Understanding the Second Gilded Age
MS statistics, Stanford; MA/PhD Economics, Yale
Joan Kenney Professor of Economics Emeritus, Stanford University
JRN'07, Senior reporter, Marketplace
Since the 1980s, the United States has regressed to a level of economic inequality not seen since the Gilded Age in the late nineteenth century. At the same time, technological innovation has transformed society, and a core priority of public policy has been promoting innovation. What is the relationship between economic inequality and technological change?
Mordecai Kurz introduces a comprehensive integrated theory of the dynamics of market power and income inequality. He shows that technological innovations are not simply sources of growth and progress: they sow the seeds of market power. In a free market economy with intellectual property rights, firms’ control over technology enables them to expand, attain monopoly power, and earn exorbitant profits. Competition among innovators does not eliminate market power because technological competition is different from standard competition; it results in only one or two winners. Kurz provides a pioneering analysis grounded on quantifying technological market power and its effects on inequality, innovation, and economic growth. He outlines what causes market power to rise and fall and details its macroeconomic and distributional consequences.

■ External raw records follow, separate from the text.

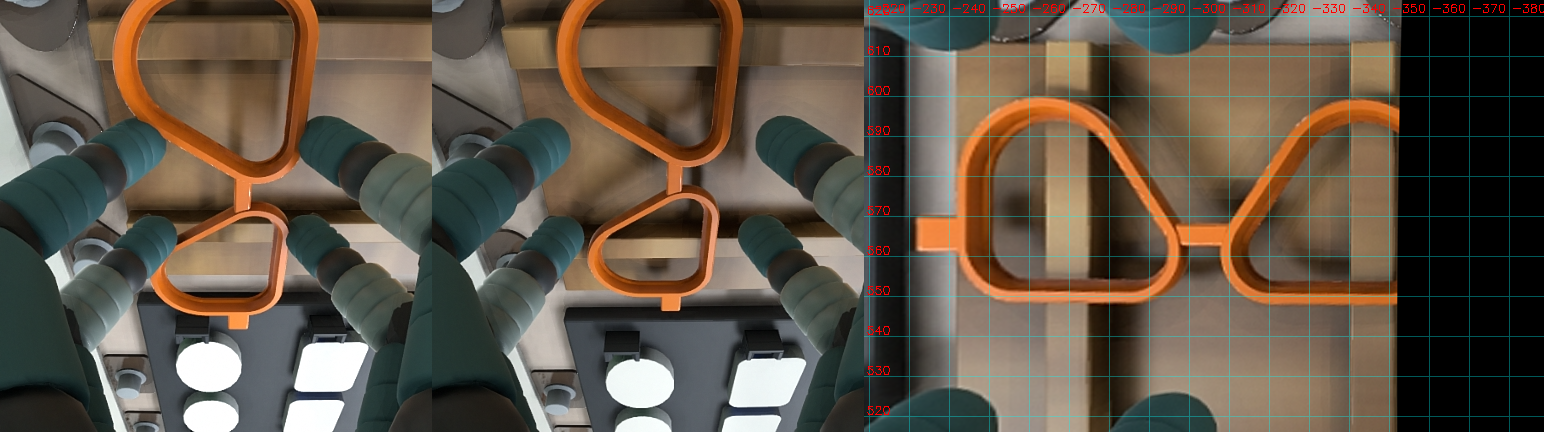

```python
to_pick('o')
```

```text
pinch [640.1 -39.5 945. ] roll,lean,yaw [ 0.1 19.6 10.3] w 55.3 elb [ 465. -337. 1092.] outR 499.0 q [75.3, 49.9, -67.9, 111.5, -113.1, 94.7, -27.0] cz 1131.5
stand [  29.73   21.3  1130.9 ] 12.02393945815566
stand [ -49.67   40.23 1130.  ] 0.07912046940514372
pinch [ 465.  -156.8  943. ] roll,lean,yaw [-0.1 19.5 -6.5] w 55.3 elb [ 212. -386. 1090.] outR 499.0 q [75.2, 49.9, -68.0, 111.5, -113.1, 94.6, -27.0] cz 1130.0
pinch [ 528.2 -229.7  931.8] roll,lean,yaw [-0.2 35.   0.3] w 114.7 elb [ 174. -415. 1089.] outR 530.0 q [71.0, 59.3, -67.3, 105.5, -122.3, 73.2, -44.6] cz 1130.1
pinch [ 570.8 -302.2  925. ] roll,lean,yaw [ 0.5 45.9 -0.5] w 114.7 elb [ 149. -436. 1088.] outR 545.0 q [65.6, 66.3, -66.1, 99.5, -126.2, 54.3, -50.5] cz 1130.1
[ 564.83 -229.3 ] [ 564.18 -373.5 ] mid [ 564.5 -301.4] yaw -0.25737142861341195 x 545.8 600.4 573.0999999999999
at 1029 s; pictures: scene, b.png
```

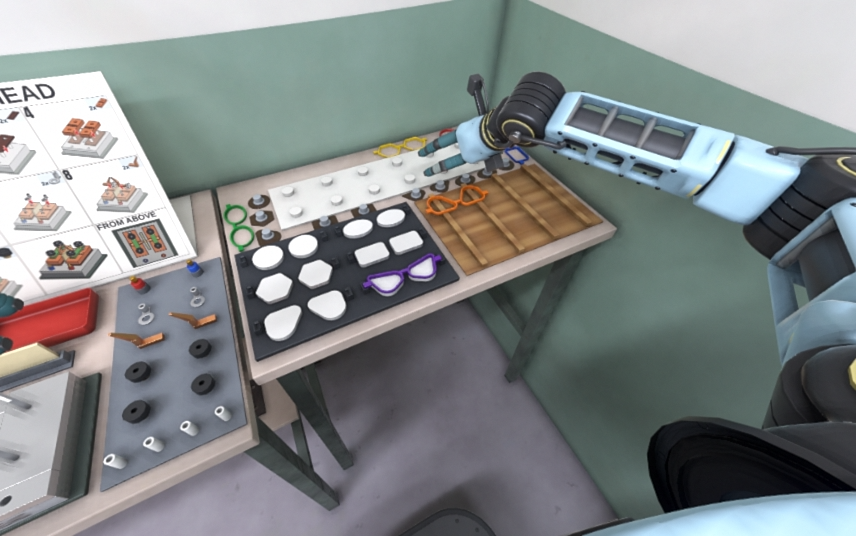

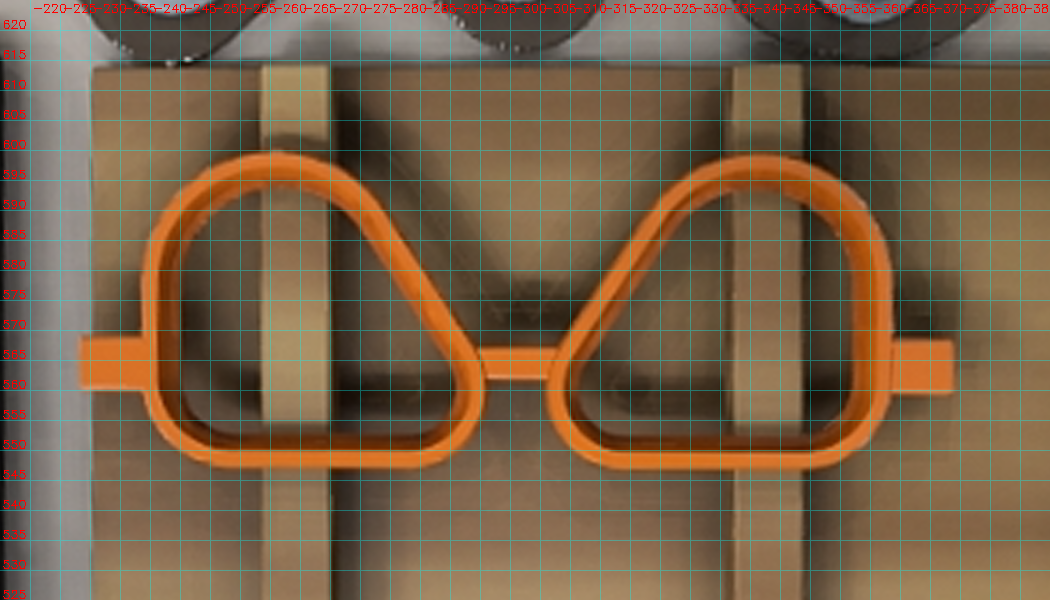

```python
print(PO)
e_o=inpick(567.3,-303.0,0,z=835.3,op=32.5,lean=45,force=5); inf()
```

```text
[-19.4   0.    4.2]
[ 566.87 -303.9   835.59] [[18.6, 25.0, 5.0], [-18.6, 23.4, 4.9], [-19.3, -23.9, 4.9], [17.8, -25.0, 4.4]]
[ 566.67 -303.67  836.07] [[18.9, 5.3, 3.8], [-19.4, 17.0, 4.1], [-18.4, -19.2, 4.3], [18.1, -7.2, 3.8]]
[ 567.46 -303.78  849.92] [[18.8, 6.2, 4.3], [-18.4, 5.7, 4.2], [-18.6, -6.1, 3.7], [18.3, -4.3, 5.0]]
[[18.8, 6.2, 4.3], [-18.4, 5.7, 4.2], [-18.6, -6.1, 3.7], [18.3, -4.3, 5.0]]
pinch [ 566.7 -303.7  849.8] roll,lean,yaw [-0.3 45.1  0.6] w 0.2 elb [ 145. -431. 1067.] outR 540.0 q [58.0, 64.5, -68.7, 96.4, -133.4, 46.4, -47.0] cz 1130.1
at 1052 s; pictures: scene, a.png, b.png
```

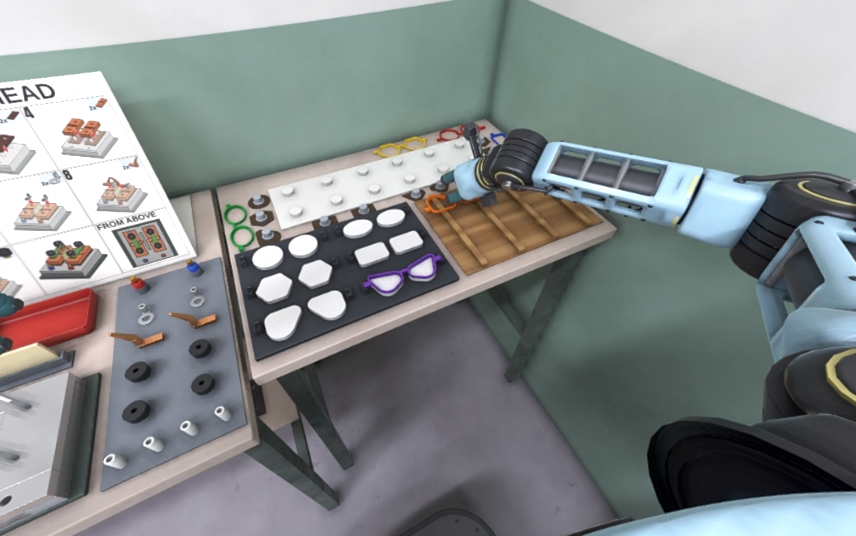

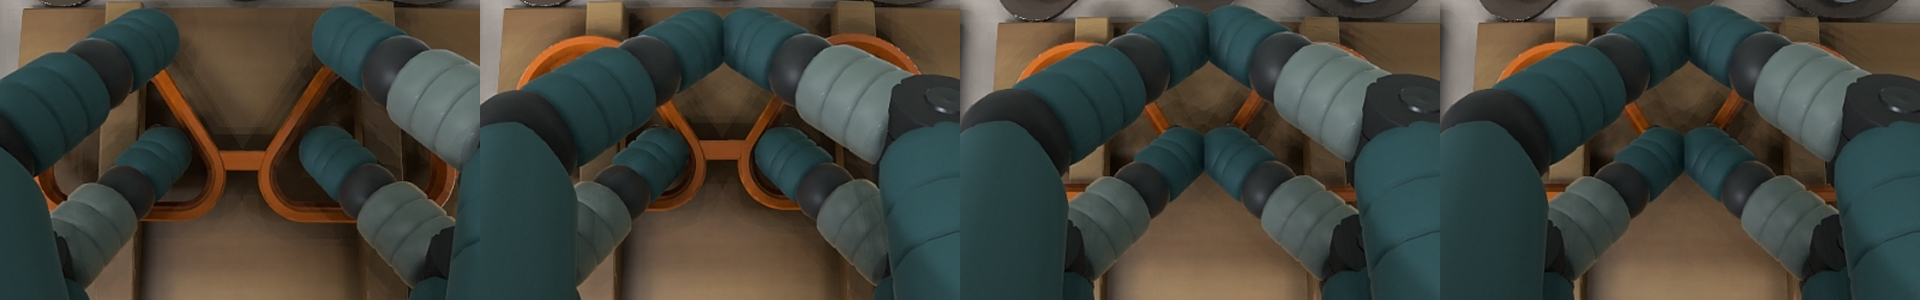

Kurz demonstrates that technological market power tends to rise with new innovations to extremely high levels, increasing inequality of income and wealth. Unchecked inequality threatens the foundations of democracy: public policy is the only counterbalancing force that can restrain corporate power, attain more egalitarian distribution of wealth, and make democracy compatible with capitalism. Kurz offers proposals to redress inequality by restricting corporate mergers and acquisitions, reforming patent law, improving the balance of power in the labor market, increasing taxation, promoting upward mobility, and stabilizing the middle class.

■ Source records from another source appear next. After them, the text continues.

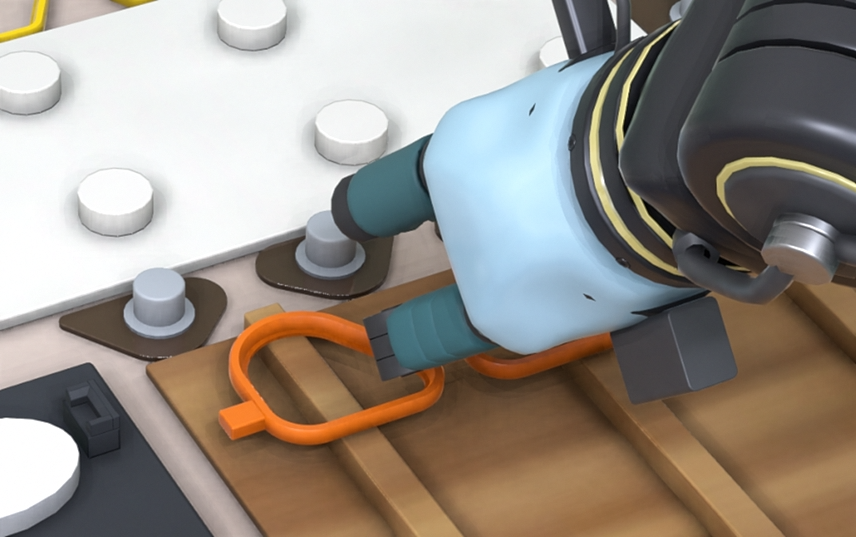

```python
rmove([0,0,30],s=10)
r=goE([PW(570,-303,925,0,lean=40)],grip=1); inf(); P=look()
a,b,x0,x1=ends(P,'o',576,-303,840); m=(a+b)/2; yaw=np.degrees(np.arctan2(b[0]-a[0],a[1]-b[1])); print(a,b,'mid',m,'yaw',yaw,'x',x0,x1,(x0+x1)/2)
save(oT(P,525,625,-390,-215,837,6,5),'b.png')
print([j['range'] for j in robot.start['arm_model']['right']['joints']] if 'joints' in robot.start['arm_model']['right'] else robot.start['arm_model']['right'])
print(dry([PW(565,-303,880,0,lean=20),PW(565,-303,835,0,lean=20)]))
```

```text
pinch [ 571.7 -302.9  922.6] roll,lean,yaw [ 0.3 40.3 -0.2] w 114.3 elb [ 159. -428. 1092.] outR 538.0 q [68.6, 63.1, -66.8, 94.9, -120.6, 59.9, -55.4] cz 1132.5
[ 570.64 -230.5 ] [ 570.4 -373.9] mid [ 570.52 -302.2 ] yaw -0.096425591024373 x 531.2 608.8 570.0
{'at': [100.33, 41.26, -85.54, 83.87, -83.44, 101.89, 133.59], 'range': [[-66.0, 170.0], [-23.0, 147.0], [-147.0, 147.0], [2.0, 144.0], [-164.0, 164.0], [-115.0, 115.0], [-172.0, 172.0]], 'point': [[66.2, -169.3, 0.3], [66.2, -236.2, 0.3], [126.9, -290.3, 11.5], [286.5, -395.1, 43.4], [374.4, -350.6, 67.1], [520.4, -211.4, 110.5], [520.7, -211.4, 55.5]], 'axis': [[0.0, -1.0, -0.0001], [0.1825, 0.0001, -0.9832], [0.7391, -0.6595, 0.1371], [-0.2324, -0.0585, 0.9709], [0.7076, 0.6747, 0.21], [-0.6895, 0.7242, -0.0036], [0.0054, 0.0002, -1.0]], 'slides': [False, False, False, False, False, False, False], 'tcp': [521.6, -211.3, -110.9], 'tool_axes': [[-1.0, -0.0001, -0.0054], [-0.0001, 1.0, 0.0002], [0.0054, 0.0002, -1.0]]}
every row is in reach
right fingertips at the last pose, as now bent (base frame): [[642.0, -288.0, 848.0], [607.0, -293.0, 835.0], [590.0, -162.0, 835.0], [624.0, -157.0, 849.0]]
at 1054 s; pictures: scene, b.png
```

Time will be allocated for Q&A.
- Yale Club of Washington DC
This program is part of the ColumbiaDC CUP series.
"Starting with the simple idea that established firms can use their technological innovations to deter entry, Kurz constructs an account of the rise in wealth inequality in modern societies. Beautifully blending analytical reasoning with empirical evidence, the book offers a picture of contemporary macroeconomic growth and development that is at once novel and convincing. This is economics at its best" Sir Partha Dasgupta, University of Cambridge
Mordecai Kurz is Joan Kenney Professor of Economics Emeritus at Stanford University. He served as the economics director of Stanford’s Institute for Mathematical Studies in the Social Sciences from 1971 to 1989. He was a Guggenheim Fellow in 1977, a fellow of the Institute for Advanced Studies of the Hebrew University in Jerusalem in 1979, and has been a fellow of the Econometric Society since 1971. He served as a special economic advisor to President Carter’s Commission on Pension Policy in 1979.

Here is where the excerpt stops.